Musician and writer Julian Lennon with Kidsday reporters,

Musician and writer Julian Lennon with Kidsday reporters, from left, Matthew Montesanto, Lucas Scourtos, Gianna Ameri and Emma Carlson, of Udall Road Middle School, West Islip, at the amNewYork offices in Manhattan. Credit: Newsday/Pat Mullooly

We met singer and author Julian Lennon when he was in Manhattan recently. He just finished his book "Love the Earth," the last in his "White Feather Flier" trilogy, and we talked to him about that and his career as a photographer and musician.

Was one of your life goals to write a book series?

No, not at all. Four years ago I didn’t have a clue. Actually, the co-writer, Bart [Davis], he was a dear friend of mine. He was a New York Times bestseller, so he’s written some incredible books. And we were talking about doing a biography on my life and what I’ve been up to.
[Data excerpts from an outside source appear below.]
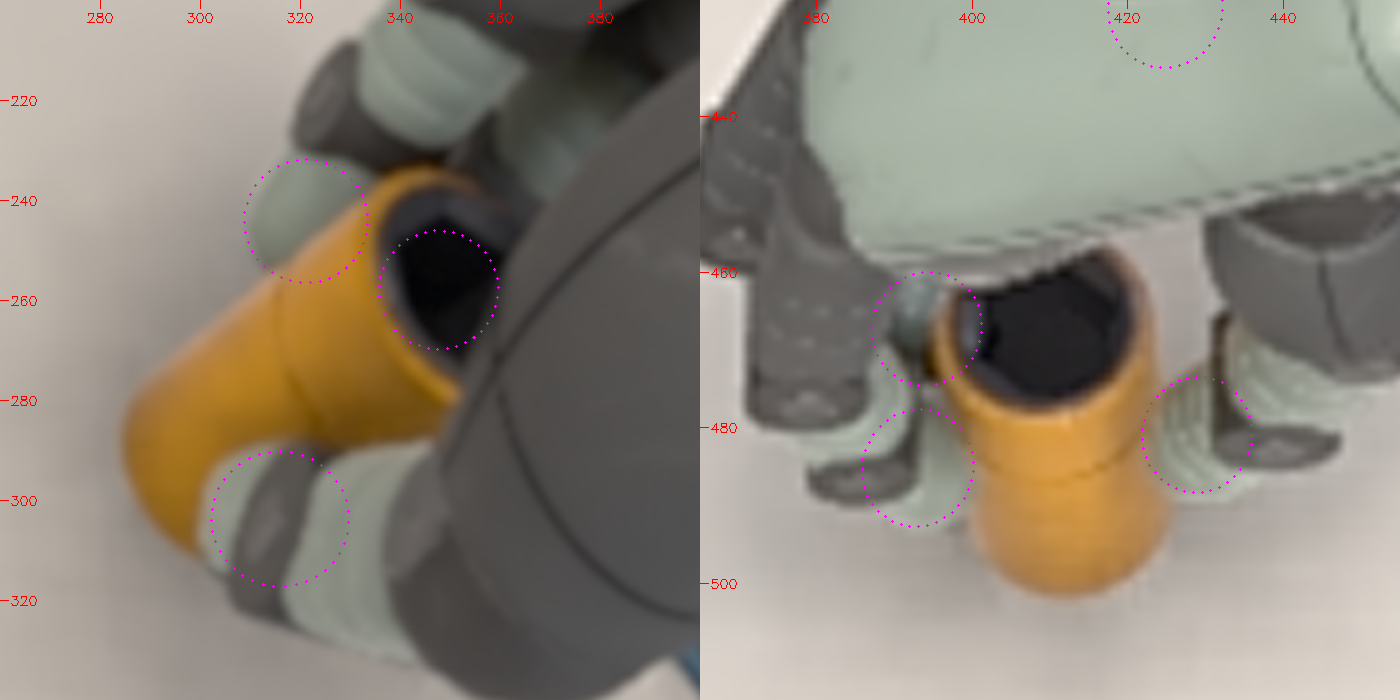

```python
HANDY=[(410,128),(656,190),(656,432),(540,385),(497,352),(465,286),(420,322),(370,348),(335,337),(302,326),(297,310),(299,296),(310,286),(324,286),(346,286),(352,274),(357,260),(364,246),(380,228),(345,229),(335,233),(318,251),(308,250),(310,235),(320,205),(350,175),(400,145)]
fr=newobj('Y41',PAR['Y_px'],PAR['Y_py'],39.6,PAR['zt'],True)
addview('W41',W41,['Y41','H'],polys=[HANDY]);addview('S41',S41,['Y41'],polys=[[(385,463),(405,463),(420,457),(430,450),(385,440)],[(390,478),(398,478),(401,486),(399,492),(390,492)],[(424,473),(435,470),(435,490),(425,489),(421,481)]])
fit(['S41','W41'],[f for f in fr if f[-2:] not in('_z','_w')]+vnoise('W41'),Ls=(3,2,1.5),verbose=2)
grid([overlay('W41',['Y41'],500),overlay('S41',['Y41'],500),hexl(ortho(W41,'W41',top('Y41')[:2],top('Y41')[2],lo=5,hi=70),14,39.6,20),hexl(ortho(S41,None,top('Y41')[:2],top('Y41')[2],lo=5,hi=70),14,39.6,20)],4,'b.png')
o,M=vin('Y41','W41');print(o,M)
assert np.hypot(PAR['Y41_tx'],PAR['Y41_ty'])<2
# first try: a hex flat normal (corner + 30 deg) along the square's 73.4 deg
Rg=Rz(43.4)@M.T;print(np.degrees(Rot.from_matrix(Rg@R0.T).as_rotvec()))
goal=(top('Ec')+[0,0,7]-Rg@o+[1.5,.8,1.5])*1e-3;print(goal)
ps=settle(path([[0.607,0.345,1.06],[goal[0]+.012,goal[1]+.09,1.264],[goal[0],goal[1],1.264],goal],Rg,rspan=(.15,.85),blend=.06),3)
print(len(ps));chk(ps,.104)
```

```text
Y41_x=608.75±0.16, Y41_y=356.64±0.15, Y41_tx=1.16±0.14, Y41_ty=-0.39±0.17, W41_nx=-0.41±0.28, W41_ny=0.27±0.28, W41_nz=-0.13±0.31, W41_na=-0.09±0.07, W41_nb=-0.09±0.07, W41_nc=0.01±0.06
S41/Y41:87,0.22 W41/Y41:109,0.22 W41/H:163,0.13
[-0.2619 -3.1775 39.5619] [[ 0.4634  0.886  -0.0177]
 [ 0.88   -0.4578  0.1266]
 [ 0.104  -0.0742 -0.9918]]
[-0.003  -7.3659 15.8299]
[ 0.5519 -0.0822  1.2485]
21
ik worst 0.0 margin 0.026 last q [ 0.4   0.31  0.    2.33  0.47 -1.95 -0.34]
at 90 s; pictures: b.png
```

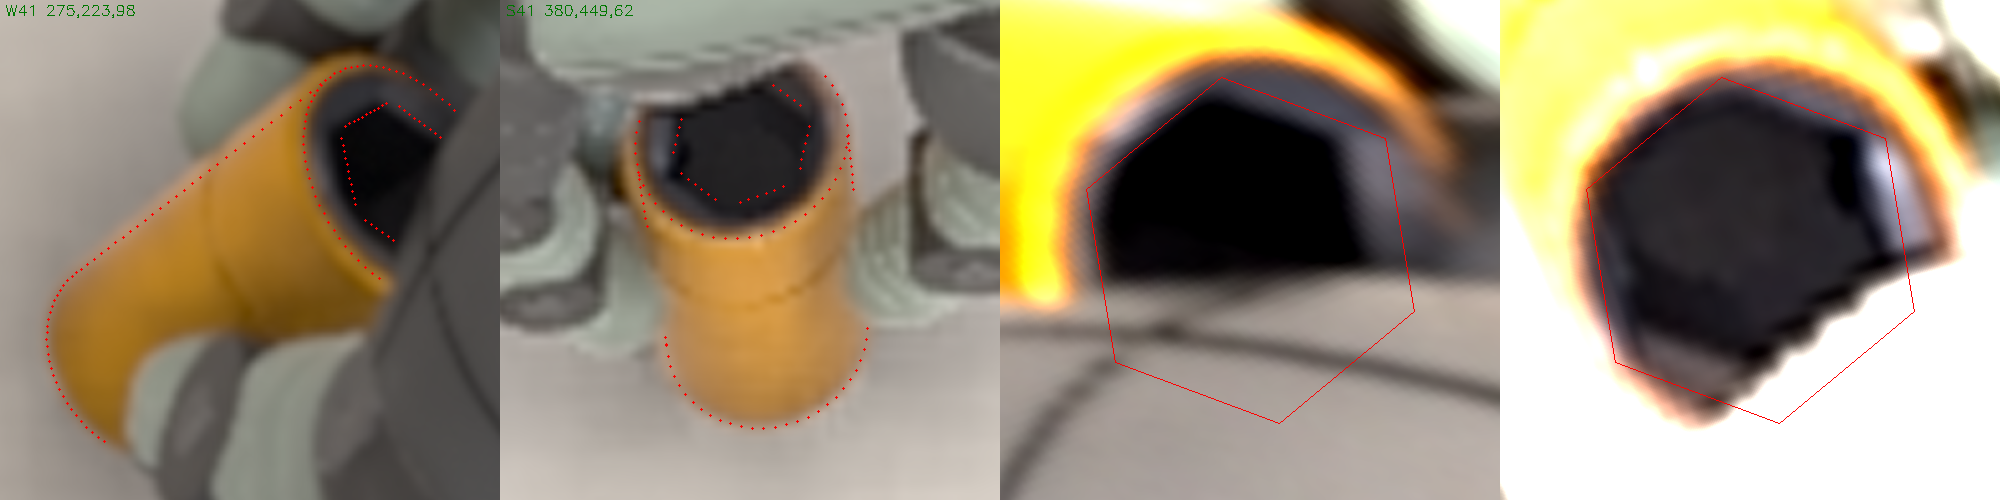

And as he was researching my life, he discovered the White Feather Foundation. And he said to me, you love the work that you do, but what about the kids? And I said, what do you mean? He said, you haven’t done anything directed specifically towards kids. And I said, well, you know I taught them music. Perhaps photography to some degree, I had some reach. But then we talked further, and we came up with the idea of doing the children’s books. We talked about — rather than just doing one, let’s have a bit of a journey with the concept. And then it took a year each time to write each book because you want to make sure that when you’re writing, you want to say things in the right way so that things aren’t misconstrued or misunderstood.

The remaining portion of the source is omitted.